One of the most promising technologies is fuel cells, which are potentially more energy-efficient and longer lasting than lithium-ion batteries. Scientists have been experimenting with them since the 19th century. Fuel cells generate power by triggering a chemical reaction between a fuel—such as hydrogen, alcohol, or even sugar—and oxygen or another gas to produce an electrical current. Most of the early work on fuel cells was geared toward developing larger devices to power cars and homes, but with the explosion in portable consumer electronics in the late 1990s, fuel cell companies began to focus on smaller forms as well. Numerous firms, including MTI Micro in New York, Jadoo Power in California, Smart Fuel Cell in Germany, and INI Power Systems in North Carolina, are hoping to power personal electronics using methanol, ethanol, or hydrogen.

Methanol (used in antifreeze) is the fuel of choice for MTI Micro, because it’s readily available and its only by-products are carbon dioxide, water, and heat. The fact that methanol fuel cartridges have been approved by the International Civil Aviation Organization for use on board planes enhances their commercial appeal. Angela Rossi, spokeswoman for MTI Micro, estimates that fuel-cell-powered phones will be on the market in a few years. The company has already developed a prototype as part of a partnership with Samsung. But Sara Bradford, an industry analyst who’s covered the market since 2000 for research firm Frost and Sullivan, believes that forecast is unrealistic. She predicts that portable chargers for consumer electronics could be on the market by the year 2010, but that it will probably be 10 years or more before we see fuel cells that can be put directly into our gadgets.

In the meantime, there are those in the industry who expect lithium-ions to be around for a while. Lampe-Onnerud points to Boston Power’s first product, the Sonata, slated to appear in select H.P. laptops this summer. Boston Power claims that the Sonata will be able to consistently power to full capacity for three years, the average lifespan of a laptop computer. In contrast, today’s lithium-ion batteries lose their ability to charge to capacity from the moment they’re made. The company’s Sonata battery charges more quickly, won’t overheat, and doesn’t contain heavy metals.

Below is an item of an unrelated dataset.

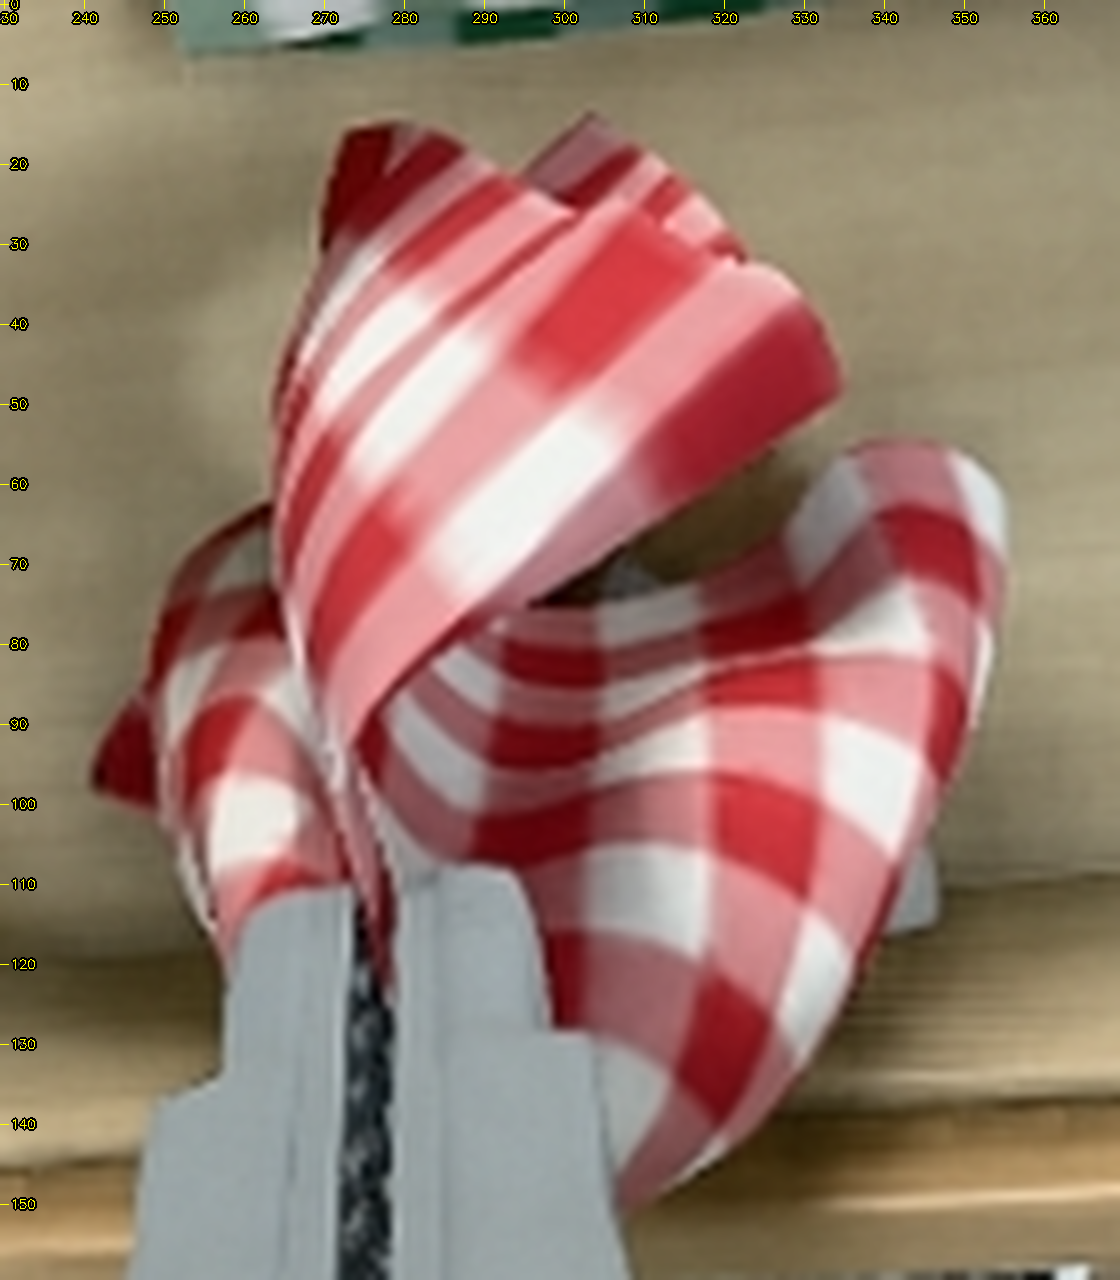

While Boston Power’s concept could catch on in the next few years, scientists at the nearby Massachusetts Institute of Technology are working on potentially revolutionary technologies with a longer timeline. In April 2006, a group led by professors Angela Belcher, Yet-Ming Chiang and Paula Hammond demonstrated that very small batteries—the prototype resembled a simple bit of film—could be made from microscopic viruses. The viruses, engineered to incorporate inorganic materials such as cobalt oxide and gold, form extremely thin wires that have the capacity to become a very dense power source. The team will continue to work on different types of virus-created prototypes over the next couple of years, but eventually this kind of small battery may be used in hearing aids and smart phone cards. Belcher’s goal is that tomorrow’s batteries will be synthesized biologically and completely biodegradable.

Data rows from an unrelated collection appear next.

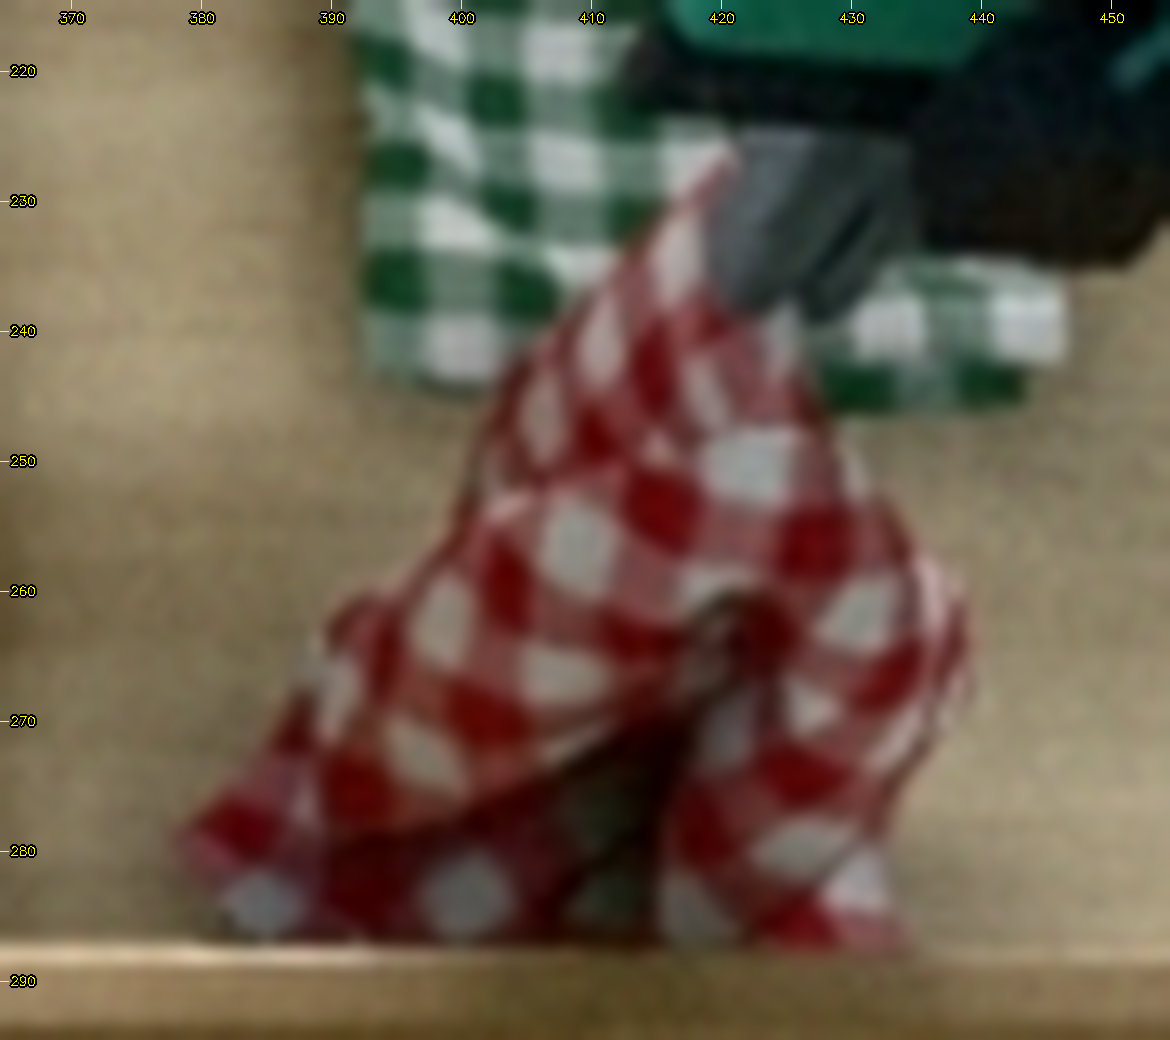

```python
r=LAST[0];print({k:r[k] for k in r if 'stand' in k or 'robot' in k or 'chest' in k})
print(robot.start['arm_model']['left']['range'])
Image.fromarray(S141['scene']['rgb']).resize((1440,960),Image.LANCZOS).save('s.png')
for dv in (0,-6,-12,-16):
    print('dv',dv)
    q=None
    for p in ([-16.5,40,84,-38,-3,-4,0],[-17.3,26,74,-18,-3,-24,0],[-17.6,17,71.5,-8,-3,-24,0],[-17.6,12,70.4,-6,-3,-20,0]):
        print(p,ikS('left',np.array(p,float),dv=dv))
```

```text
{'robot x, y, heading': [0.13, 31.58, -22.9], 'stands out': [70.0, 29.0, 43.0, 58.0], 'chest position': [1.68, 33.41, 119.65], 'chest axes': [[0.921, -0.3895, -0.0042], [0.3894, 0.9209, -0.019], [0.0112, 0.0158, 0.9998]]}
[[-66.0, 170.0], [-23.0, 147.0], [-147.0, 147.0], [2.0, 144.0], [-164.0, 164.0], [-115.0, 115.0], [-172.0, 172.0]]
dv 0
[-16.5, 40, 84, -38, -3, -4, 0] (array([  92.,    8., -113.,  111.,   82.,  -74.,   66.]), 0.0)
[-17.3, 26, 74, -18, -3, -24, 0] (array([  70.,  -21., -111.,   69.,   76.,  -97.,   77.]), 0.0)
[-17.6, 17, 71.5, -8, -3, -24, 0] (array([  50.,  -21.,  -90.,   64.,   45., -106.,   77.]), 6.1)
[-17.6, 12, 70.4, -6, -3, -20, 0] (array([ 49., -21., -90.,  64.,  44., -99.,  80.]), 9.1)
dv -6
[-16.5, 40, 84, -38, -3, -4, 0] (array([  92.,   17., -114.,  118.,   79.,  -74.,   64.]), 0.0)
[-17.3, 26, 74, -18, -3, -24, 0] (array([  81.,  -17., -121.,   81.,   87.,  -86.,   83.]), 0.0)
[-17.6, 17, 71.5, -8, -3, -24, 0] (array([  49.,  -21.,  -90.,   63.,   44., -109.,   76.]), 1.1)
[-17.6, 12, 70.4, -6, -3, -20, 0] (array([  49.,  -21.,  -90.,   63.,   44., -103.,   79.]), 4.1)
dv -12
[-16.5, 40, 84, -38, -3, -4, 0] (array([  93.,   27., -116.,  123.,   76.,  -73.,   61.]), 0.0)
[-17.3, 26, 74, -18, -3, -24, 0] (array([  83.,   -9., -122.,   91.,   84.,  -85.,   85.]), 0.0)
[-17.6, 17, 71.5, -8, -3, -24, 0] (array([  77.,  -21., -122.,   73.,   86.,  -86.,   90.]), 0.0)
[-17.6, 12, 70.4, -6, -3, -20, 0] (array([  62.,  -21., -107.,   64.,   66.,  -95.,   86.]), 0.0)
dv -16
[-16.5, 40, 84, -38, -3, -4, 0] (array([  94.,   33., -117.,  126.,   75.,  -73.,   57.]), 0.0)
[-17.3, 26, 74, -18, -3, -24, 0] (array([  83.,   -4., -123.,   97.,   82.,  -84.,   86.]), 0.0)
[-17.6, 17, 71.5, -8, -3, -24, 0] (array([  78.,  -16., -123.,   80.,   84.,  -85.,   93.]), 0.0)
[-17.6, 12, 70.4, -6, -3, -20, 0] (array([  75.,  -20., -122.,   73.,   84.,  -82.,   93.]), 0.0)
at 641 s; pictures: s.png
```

Also at M.I.T., physics professor Marin Soljacic and his colleague, Aristeidis Karalis, have been working on ways to charge batteries for personal electronics using “resonant” waves. Soljacic’s system emits waves that can be picked up only by devices designed to recognize them. The charger would have a limited range, but it would ideally enable one power source to charge all the battery-powered objects in a room. You’d never have to plug that phone in again.

Though the wireless charging method wouldn’t fly with fuel cells, which are charged by popping in a cartridge or refilling an existing one, it could be a step toward making life with handheld accessories all but hassle-free. And, after all, wasn’t that the point of having all these gadgets in the first place?